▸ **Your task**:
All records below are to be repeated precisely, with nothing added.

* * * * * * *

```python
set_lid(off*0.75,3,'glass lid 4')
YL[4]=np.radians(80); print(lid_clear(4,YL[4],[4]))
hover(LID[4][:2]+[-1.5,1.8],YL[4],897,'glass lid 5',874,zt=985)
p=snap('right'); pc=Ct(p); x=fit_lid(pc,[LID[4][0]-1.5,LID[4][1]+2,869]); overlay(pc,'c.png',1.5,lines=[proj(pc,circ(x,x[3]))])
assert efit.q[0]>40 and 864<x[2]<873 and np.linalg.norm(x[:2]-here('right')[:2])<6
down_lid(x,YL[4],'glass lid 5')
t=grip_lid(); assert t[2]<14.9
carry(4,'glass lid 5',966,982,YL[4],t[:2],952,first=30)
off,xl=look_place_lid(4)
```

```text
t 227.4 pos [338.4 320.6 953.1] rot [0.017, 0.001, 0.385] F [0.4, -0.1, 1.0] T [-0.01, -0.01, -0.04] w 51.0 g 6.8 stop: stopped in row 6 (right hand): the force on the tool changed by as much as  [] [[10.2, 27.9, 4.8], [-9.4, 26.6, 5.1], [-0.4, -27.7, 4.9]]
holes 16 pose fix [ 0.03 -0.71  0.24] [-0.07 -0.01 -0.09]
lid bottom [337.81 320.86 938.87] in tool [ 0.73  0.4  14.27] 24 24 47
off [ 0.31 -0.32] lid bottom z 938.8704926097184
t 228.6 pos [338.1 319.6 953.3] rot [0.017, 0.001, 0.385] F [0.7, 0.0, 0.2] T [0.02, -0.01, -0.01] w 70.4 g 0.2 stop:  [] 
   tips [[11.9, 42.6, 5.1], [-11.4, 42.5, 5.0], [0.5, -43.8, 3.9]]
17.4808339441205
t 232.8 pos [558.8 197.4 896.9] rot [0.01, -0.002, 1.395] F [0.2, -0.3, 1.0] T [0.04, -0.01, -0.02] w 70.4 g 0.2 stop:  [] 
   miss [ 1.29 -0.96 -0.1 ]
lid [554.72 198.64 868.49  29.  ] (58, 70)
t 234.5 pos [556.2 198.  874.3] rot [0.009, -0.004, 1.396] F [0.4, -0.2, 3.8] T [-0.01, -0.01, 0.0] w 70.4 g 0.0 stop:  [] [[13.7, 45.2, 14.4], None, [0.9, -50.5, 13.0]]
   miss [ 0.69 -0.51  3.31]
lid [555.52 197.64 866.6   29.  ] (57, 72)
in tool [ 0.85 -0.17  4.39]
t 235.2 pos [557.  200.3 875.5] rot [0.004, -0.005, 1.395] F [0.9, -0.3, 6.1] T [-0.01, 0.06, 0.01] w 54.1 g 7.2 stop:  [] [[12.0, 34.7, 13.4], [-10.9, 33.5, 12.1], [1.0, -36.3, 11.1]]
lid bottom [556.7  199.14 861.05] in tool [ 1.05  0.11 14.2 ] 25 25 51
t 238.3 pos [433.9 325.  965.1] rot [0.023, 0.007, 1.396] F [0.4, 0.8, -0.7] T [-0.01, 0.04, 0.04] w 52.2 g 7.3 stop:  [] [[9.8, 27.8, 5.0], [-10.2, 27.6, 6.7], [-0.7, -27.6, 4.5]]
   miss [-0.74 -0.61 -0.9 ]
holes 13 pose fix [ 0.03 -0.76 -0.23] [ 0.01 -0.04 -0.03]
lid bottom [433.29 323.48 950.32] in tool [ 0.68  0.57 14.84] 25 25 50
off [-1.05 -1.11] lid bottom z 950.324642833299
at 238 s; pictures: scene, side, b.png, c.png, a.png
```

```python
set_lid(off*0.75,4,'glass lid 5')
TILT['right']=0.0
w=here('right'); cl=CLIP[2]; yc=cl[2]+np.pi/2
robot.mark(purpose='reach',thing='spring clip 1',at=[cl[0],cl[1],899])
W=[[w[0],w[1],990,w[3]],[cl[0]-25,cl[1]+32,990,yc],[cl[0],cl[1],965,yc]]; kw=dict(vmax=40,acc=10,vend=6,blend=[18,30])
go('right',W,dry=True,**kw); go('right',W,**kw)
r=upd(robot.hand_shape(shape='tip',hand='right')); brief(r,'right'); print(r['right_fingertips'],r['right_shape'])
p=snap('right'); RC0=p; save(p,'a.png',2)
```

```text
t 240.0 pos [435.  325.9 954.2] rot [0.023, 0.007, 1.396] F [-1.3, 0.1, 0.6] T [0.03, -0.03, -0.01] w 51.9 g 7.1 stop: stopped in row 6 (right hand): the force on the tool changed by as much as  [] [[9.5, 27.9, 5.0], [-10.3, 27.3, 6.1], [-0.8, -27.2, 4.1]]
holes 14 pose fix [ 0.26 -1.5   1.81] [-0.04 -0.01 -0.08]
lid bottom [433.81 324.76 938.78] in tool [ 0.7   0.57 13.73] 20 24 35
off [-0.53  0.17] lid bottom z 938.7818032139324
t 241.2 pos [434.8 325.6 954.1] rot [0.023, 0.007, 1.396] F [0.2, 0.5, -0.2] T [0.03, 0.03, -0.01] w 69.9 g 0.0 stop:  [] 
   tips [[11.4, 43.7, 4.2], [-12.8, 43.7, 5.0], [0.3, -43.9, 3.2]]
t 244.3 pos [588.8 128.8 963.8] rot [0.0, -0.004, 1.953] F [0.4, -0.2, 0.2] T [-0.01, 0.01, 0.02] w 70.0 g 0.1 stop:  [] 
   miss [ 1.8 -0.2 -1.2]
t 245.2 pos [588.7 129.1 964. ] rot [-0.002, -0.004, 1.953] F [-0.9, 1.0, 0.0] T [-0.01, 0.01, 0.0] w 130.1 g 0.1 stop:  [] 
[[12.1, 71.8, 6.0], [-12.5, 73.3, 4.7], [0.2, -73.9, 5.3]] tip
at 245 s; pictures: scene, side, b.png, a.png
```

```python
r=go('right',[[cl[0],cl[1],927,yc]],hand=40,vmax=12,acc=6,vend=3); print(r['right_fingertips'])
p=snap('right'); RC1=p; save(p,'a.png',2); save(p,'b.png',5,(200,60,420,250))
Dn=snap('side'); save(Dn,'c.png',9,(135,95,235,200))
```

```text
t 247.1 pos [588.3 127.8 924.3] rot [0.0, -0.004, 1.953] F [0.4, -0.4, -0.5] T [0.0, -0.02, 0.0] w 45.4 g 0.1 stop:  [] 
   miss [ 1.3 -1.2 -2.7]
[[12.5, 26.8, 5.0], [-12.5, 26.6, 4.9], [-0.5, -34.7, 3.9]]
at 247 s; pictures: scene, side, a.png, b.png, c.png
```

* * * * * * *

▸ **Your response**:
```python
set_lid(off*0.75,3,'glass lid 4')
YL[4]=np.radians(80); print(lid_clear(4,YL[4],[4]))
hover(LID[4][:2]+[-1.5,1.8],YL[4],897,'glass lid 5',874,zt=985)
p=snap('right'); pc=Ct(p); x=fit_lid(pc,[LID[4][0]-1.5,LID[4][1]+2,869]); overlay(pc,'c.png',1.5,lines=[proj(pc,circ(x,x[3]))])
assert efit.q[0]>40 and 864<x[2]<873 and np.linalg.norm(x[:2]-here('right')[:2])<6
down_lid(x,YL[4],'glass lid 5')
t=grip_lid(); assert t[2]<14.9
carry(4,'glass lid 5',966,982,YL[4],t[:2],952,first=30)
off,xl=look_place_lid(4)
```

```text
t 227.4 pos [338.4 320.6 953.1] rot [0.017, 0.001, 0.385] F [0.4, -0.1, 1.0] T [-0.01, -0.01, -0.04] w 51.0 g 6.8 stop: stopped in row 6 (right hand): the force on the tool changed by as much as  [] [[10.2, 27.9, 4.8], [-9.4, 26.6, 5.1], [-0.4, -27.7, 4.9]]
holes 16 pose fix [ 0.03 -0.71  0.24] [-0.07 -0.01 -0.09]
lid bottom [337.81 320.86 938.87] in tool [ 0.73  0.4  14.27] 24 24 47
off [ 0.31 -0.32] lid bottom z 938.8704926097184
t 228.6 pos [338.1 319.6 953.3] rot [0.017, 0.001, 0.385] F [0.7, 0.0, 0.2] T [0.02, -0.01, -0.01] w 70.4 g 0.2 stop:  [] 
   tips [[11.9, 42.6, 5.1], [-11.4, 42.5, 5.0], [0.5, -43.8, 3.9]]
17.4808339441205
t 232.8 pos [558.8 197.4 896.9] rot [0.01, -0.002, 1.395] F [0.2, -0.3, 1.0] T [0.04, -0.01, -0.02] w 70.4 g 0.2 stop:  [] 
   miss [ 1.29 -0.96 -0.1 ]
lid [554.72 198.64 868.49  29.  ] (58, 70)
t 234.5 pos [556.2 198.  874.3] rot [0.009, -0.004, 1.396] F [0.4, -0.2, 3.8] T [-0.01, -0.01, 0.0] w 70.4 g 0.0 stop:  [] [[13.7, 45.2, 14.4], None, [0.9, -50.5, 13.0]]
   miss [ 0.69 -0.51  3.31]
lid [555.52 197.64 866.6   29.  ] (57, 72)
in tool [ 0.85 -0.17  4.39]
t 235.2 pos [557.  200.3 875.5] rot [0.004, -0.005, 1.395] F [0.9, -0.3, 6.1] T [-0.01, 0.06, 0.01] w 54.1 g 7.2 stop:  [] [[12.0, 34.7, 13.4], [-10.9, 33.5, 12.1], [1.0, -36.3, 11.1]]
lid bottom [556.7  199.14 861.05] in tool [ 1.05  0.11 14.2 ] 25 25 51
t 238.3 pos [433.9 325.  965.1] rot [0.023, 0.007, 1.396] F [0.4, 0.8, -0.7] T [-0.01, 0.04, 0.04] w 52.2 g 7.3 stop:  [] [[9.8, 27.8, 5.0], [-10.2, 27.6, 6.7], [-0.7, -27.6, 4.5]]
   miss [-0.74 -0.61 -0.9 ]
holes 13 pose fix [ 0.03 -0.76 -0.23] [ 0.01 -0.04 -0.03]
lid bottom [433.29 323.48 950.32] in tool [ 0.68  0.57 14.84] 25 25 50
off [-1.05 -1.11] lid bottom z 950.324642833299
at 238 s; pictures: scene, side, b.png, c.png, a.png
```

```python
set_lid(off*0.75,4,'glass lid 5')
TILT['right']=0.0
w=here('right'); cl=CLIP[2]; yc=cl[2]+np.pi/2
robot.mark(purpose='reach',thing='spring clip 1',at=[cl[0],cl[1],899])
W=[[w[0],w[1],990,w[3]],[cl[0]-25,cl[1]+32,990,yc],[cl[0],cl[1],965,yc]]; kw=dict(vmax=40,acc=10,vend=6,blend=[18,30])
go('right',W,dry=True,**kw); go('right',W,**kw)
r=upd(robot.hand_shape(shape='tip',hand='right')); brief(r,'right'); print(r['right_fingertips'],r['right_shape'])
p=snap('right'); RC0=p; save(p,'a.png',2)
```

```text
t 240.0 pos [435.  325.9 954.2] rot [0.023, 0.007, 1.396] F [-1.3, 0.1, 0.6] T [0.03, -0.03, -0.01] w 51.9 g 7.1 stop: stopped in row 6 (right hand): the force on the tool changed by as much as  [] [[9.5, 27.9, 5.0], [-10.3, 27.3, 6.1], [-0.8, -27.2, 4.1]]
holes 14 pose fix [ 0.26 -1.5   1.81] [-0.04 -0.01 -0.08]
lid bottom [433.81 324.76 938.78] in tool [ 0.7   0.57 13.73] 20 24 35
off [-0.53  0.17] lid bottom z 938.7818032139324
t 241.2 pos [434.8 325.6 954.1] rot [0.023, 0.007, 1.396] F [0.2, 0.5, -0.2] T [0.03, 0.03, -0.01] w 69.9 g 0.0 stop:  [] 
   tips [[11.4, 43.7, 4.2], [-12.8, 43.7, 5.0], [0.3, -43.9, 3.2]]
t 244.3 pos [588.8 128.8 963.8] rot [0.0, -0.004, 1.953] F [0.4, -0.2, 0.2] T [-0.01, 0.01, 0.02] w 70.0 g 0.1 stop:  [] 
   miss [ 1.8 -0.2 -1.2]
t 245.2 pos [588.7 129.1 964. ] rot [-0.002, -0.004, 1.953] F [-0.9, 1.0, 0.0] T [-0.01, 0.01, 0.0] w 130.1 g 0.1 stop:  [] 
[[12.1, 71.8, 6.0], [-12.5, 73.3, 4.7], [0.2, -73.9, 5.3]] tip
at 245 s; pictures: scene, side, b.png, a.png
```

```python
r=go('right',[[cl[0],cl[1],927,yc]],hand=40,vmax=12,acc=6,vend=3); print(r['right_fingertips'])
p=snap('right'); RC1=p; save(p,'a.png',2); save(p,'b.png',5,(200,60,420,250))
Dn=snap('side'); save(Dn,'c.png',9,(135,95,235,200))
```

```text
t 247.1 pos [588.3 127.8 924.3] rot [0.0, -0.004, 1.953] F [0.4, -0.4, -0.5] T [0.0, -0.02, 0.0] w 45.4 g 0.1 stop:  [] 
   miss [ 1.3 -1.2 -2.7]
[[12.5, 26.8, 5.0], [-12.5, 26.6, 4.9], [-0.5, -34.7, 3.9]]
at 247 s; pictures: scene, side, a.png, b.png, c.png
```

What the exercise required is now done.